5. SELECIONANDO ALTERNATIVAS

Uma vez estabelecidas as alternativas de projeto, através dos métodos criativos, o

Engenheiro se vê diante da tarefa de selecionar a melhor entre elas, ou até mesmo,

classificar as três melhores, de modo a se desenvolver diferentes protótipos. É importante

ter em mente que a quantidade de protótipos depende do custo dos mesmos e do tipo de

projeto. Para desenvolver um avião, por exemplo, não se podem fazer vários protótipos, pois

o custo seria inviável. O mesmo vale para uma peça pequena, tal como as utilizadas em

implantes ortopédicos, pois cada uma é única, conforme as dimensões do indivíduo onde

serão instaladas. Assim, fazer vários protótipos também seria inviável, pois aumentaria

muito o custo do implante. Tendo isso em vista, o objetivo desse capítulo é o de apresentar

um procedimento consistente para resolver essa questão.

Matriz de decisão

De acordo com Kaminski (2000), uma das formas de se obter sistematicamente a

melhor alternativa de projeto é através da matriz de decisão (exemplificada no quadro 3).

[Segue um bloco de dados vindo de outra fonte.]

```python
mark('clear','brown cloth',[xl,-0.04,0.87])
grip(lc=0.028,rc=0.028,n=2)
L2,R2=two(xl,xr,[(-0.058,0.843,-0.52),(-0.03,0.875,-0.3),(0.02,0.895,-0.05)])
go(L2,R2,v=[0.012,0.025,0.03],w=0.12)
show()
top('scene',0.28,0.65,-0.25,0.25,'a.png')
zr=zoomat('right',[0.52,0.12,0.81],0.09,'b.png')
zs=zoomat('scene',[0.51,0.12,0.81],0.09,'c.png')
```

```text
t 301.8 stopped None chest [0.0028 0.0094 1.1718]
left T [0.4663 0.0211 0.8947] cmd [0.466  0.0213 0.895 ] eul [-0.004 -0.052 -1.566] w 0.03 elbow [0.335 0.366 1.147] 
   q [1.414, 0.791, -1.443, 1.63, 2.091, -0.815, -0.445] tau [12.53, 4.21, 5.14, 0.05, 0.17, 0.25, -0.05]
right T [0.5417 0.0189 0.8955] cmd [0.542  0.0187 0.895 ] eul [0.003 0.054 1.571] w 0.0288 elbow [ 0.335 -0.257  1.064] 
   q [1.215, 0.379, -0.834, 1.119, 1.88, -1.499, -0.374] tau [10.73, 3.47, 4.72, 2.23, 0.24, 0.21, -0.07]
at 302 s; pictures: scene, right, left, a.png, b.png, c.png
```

Nessa matriz as linhas correspondem aos critérios de projeto, e as colunas as alternativas

desenvolvidas.

Para construir a referida matriz é necessário inicialmente estabelecer pesos para cada

critério de projeto, os quais foram definidos na fase inicial do desenvolvimento. Esses pesos

também podem ser encontrados na função desdobramento da qualidade. Esses pesos

variam conforme o tipo de projeto. Por exemplo, em um vaso de pressão a segurança deve

ser priorizada em relação à utilização de componentes padrões. Para um telefone acontece

o contrário, ou seja, é necessário padronizar as peças para reduzir o custo de fabricação.

A próxima etapa consiste em dar notas para cada alternativa de projeto. Essas notas

podem ser atribuídas de forma intuitiva pelos membros da equipe. Entretanto, para alguns

produtos é necessário fazer isso de forma mais consistente, assim faz o uso de modelos, ou

até mesmo protótipos. Procura-se assim diminuir o risco, principalmente em produtos que

envolvem a segurança dos usuários.

A seleção de cada alternativa será feita através da nota obtida pela soma geral das

notas parciais, multiplicadas por cada peso.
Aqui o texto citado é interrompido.